Before us is a sworn administrative complaint1
dated February 11, 2009, filed by complainant Eleanor2
P. Olivan against respondent Arnel Jose A. Rubio, Deputy Sheriff IV, Office of the Clerk of Court (OCC), Regional Trial Court (RTC), Naga City, for malversation.
The facts, as culled from the records, follow:
Complainant is the daughter-in-law and representative of the applicants in a land registration case, docketed as Land Registration Case No. N-594, GLRC Record No. N-8109 entitled, “Domingo P. Olivan and Venancia R. Olivan, Applicants v. Municipality of Pasacao, Camarines Sur, Oppositor.”

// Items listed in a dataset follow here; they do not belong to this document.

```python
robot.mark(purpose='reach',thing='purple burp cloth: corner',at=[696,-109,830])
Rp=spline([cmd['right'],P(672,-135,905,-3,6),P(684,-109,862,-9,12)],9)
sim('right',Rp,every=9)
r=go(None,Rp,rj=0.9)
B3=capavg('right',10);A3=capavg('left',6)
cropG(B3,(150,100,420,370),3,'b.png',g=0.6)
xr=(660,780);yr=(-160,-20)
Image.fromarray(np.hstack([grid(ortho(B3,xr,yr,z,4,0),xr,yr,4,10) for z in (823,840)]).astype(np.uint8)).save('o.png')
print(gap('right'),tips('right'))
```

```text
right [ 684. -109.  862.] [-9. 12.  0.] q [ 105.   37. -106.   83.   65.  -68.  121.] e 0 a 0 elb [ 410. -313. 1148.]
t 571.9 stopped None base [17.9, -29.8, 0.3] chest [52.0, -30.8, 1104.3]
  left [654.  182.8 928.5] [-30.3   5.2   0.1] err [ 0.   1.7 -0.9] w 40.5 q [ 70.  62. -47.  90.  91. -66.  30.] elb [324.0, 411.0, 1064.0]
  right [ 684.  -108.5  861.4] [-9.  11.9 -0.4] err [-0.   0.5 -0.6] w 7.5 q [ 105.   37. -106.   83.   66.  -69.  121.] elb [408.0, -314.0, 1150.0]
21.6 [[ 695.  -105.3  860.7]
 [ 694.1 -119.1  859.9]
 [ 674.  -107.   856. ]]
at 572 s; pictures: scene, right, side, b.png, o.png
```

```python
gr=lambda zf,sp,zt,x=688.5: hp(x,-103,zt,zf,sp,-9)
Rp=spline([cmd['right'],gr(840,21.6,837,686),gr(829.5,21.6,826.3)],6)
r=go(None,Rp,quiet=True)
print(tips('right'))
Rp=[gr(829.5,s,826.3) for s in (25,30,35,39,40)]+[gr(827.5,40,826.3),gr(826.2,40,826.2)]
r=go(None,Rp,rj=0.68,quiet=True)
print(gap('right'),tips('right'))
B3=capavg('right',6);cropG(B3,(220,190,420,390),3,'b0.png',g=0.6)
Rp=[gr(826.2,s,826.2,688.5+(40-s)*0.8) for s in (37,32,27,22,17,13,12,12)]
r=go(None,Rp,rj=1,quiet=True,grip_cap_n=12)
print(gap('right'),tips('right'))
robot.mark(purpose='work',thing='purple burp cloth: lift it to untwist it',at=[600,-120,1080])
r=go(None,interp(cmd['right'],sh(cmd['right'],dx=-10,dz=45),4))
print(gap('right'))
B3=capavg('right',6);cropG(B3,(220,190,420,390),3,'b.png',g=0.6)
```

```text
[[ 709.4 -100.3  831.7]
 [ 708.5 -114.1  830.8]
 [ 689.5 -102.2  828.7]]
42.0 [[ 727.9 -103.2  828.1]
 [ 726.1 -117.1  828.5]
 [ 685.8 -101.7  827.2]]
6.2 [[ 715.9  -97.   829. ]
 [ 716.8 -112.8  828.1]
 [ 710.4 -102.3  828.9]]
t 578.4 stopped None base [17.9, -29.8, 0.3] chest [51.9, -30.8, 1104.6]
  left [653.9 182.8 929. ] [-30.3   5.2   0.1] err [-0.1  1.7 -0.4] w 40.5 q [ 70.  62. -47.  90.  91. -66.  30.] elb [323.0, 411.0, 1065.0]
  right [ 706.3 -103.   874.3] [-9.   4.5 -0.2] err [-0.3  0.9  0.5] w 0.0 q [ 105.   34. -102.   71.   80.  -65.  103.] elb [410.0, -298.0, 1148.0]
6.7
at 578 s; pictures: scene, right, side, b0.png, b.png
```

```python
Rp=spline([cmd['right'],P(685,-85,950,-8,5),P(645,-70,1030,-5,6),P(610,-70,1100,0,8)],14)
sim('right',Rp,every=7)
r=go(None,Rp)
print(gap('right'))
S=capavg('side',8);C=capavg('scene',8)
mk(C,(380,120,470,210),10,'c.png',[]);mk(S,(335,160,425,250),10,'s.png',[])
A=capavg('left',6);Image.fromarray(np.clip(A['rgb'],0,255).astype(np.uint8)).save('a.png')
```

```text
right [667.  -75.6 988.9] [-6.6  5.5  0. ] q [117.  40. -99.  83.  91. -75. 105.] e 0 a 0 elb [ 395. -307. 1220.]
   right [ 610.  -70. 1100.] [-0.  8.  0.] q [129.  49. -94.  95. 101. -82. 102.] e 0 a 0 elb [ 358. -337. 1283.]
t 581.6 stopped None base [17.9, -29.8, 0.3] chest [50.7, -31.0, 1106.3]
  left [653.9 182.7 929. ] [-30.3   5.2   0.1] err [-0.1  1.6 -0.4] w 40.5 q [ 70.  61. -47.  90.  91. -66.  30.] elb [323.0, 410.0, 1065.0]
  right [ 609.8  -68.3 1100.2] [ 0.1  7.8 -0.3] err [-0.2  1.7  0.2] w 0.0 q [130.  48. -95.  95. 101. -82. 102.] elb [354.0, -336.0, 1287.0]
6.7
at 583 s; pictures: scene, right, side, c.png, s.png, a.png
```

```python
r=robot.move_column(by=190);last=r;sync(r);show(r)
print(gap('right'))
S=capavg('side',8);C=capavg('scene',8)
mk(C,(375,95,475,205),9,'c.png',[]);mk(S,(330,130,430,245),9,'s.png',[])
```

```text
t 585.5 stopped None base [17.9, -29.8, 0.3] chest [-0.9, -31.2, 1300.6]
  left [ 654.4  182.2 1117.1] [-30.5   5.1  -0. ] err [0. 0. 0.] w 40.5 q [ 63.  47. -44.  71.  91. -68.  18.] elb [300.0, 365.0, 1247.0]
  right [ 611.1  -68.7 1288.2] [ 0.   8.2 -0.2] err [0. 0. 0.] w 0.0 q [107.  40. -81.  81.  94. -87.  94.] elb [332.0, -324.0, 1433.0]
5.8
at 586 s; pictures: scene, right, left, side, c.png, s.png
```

She averred that the case was decided in their favor by the Court of Appeals whose decision became final and executory. Hence, a writ of execution3
was issued in favor of the applicants. Subsequently, an Alias Writ of Execution4
(Alias Writ) was issued on September 29, 2005 and respondent was tasked to enforce the same.
On April 27, 2006, respondent received P20,000 from complainant as partial payment for the sheriff’s incidental expenses for the implementation of the Alias Writ, as evidenced by a handwritten receipt5
signed by respondent.
On May 10, 2006, respondent filed a Manifestation6
pursuant to Rule 141 of the Rules of Court
, detailing the Sheriff’s Expenses in the amount of P150,000 as incidental expenses and P3,000 as the court’s commission fee, or a total of P153,000 for the implementation of said writ. The Manifestation was with the conformity of complainant, the recommending approval of Atty. Egmedio C. Blacer, Clerk of Court VI and Ex Officio Sheriff of the RTC, and was approved by Judge Pablo M. Paqueo, Jr., then Executive Judge of the RTC. On the same day, complainant deposited P153,000 with the OCC of the RTC as evidenced by Official Receipt No. 3453158.7
Also on the same day, respondent withdrew the full amount of P153,000.8
Complainant averred that to her damage and prejudice, respondent failed to execute the decision despite receipt of a total sum of P173,000. She also averred that respondent failed to return to the OCC or to her the remaining cash of P22,866 as indicated in his Liquidation of Sheriff’s Expenses9
dated December 20, 2008. Said report showed that the total amount spent was only P150,134, thereby leaving a balance of P22,866.
In his Comment10
dated April 7, 2009, respondent stated that implementing the Alias Writ required the delivery of the material possession of the subject property to the applicants and the service of the said writ to more than 40 residents in the area. He informed complainant of the expenses that will be needed to implement the writ considering the number of residents affected and their opposition thereto, the location of the subject property and the need for additional assistance from other court sheriffs. Thus, on April 27, 2006, complainant gave him the aforementioned amount of P20,000.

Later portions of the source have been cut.